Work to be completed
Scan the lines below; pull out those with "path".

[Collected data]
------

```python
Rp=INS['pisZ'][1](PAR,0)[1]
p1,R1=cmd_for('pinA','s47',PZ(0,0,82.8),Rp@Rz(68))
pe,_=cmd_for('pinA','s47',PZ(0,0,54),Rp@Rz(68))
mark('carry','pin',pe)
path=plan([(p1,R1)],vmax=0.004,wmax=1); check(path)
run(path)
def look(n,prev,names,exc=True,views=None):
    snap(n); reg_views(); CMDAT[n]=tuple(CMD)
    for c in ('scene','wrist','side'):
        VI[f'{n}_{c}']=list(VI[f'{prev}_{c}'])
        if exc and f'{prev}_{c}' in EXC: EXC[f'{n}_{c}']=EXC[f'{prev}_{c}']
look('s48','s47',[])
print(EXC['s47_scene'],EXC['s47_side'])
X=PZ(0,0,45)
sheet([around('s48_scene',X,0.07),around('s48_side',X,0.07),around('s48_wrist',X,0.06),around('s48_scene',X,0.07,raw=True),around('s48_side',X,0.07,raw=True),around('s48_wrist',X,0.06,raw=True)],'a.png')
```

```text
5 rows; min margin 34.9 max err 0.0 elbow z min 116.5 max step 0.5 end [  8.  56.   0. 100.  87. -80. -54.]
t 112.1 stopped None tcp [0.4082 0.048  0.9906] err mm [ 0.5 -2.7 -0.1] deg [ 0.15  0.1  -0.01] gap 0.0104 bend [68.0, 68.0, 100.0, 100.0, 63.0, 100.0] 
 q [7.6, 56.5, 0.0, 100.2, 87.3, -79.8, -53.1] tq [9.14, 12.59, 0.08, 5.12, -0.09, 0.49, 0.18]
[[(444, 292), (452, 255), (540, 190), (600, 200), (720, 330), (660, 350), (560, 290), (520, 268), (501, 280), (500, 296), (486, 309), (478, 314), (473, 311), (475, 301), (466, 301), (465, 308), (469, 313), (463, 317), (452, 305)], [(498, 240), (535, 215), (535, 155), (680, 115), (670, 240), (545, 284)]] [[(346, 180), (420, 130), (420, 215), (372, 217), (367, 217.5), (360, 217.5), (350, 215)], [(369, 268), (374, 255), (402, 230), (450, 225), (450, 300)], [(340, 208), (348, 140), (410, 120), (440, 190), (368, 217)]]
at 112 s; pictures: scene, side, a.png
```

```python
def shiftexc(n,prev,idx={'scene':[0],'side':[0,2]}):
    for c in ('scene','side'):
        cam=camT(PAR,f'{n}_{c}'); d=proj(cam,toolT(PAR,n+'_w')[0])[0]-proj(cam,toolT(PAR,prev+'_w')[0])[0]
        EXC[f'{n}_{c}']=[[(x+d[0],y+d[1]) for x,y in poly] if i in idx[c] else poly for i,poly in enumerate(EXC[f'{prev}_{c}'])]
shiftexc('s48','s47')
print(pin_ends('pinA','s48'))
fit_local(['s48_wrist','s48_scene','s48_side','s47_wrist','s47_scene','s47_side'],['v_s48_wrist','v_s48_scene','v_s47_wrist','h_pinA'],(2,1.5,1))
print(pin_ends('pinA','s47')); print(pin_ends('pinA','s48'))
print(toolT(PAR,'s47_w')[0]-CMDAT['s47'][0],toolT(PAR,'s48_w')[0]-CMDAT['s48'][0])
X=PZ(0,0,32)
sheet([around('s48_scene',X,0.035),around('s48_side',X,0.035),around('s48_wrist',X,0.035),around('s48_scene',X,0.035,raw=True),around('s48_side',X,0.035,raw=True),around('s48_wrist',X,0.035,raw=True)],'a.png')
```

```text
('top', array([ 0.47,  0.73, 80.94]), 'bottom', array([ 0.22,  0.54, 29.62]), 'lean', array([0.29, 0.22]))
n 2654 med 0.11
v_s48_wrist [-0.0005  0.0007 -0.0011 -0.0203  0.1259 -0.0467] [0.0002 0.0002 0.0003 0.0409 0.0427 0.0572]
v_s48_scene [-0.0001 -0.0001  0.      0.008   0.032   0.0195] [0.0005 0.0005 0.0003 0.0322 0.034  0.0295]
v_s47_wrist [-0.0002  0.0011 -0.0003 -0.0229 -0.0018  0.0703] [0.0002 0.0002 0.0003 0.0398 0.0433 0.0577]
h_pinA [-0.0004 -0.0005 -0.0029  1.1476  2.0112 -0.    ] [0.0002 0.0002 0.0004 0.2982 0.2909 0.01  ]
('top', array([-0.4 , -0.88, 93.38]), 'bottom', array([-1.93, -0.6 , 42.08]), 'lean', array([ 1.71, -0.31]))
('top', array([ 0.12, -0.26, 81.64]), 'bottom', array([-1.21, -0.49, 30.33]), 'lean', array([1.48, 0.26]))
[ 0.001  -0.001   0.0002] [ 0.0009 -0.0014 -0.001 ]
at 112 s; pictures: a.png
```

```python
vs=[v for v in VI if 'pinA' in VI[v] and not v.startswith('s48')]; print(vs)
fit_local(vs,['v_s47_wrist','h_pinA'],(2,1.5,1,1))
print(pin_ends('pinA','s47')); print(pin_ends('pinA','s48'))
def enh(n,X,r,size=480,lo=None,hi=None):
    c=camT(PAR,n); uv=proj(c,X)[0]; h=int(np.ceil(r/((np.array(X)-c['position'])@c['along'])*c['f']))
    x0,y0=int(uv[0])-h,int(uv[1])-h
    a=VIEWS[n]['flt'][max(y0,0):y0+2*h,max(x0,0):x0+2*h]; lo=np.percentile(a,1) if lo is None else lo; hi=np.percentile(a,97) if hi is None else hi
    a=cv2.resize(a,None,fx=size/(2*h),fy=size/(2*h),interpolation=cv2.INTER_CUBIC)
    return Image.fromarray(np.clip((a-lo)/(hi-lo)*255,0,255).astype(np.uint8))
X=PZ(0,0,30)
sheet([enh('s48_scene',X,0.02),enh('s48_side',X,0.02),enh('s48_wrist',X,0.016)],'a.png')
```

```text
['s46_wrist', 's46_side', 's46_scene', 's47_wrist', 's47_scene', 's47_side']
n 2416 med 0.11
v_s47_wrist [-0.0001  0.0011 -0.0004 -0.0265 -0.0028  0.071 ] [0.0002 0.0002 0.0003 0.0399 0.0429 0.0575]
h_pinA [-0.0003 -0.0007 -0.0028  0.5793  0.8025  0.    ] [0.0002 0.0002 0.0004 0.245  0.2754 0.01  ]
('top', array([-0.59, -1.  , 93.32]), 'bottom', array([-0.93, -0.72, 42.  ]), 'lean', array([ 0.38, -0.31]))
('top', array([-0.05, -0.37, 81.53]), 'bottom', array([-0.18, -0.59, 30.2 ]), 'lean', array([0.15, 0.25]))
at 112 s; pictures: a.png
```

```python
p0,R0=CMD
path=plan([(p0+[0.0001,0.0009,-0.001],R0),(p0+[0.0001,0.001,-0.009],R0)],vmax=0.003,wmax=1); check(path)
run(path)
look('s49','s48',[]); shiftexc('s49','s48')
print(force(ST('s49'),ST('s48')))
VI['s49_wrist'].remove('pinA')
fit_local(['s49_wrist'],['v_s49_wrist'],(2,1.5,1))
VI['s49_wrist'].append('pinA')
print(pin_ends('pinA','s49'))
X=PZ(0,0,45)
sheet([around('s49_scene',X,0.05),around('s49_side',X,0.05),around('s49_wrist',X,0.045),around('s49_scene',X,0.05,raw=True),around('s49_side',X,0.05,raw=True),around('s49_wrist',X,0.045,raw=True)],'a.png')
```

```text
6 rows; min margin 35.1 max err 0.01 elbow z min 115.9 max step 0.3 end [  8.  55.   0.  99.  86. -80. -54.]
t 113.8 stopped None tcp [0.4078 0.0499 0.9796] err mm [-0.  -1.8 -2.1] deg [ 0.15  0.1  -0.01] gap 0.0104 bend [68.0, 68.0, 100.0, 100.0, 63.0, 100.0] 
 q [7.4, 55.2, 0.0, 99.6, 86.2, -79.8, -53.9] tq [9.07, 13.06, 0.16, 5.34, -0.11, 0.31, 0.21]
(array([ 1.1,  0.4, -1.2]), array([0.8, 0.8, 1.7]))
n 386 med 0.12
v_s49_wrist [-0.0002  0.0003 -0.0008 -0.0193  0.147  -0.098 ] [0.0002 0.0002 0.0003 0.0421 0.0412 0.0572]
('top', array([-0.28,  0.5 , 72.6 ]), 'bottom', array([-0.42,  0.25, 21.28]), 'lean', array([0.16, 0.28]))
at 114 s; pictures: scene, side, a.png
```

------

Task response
path=plan([(p1,R1)],vmax=0.004,wmax=1); check(path)
run(path)
path=plan([(p0+[0.0001,0.0009,-0.001],R0),(p0+[0.0001,0.001,-0.009],R0)],vmax=0.003,wmax=1); check(path)
run(path)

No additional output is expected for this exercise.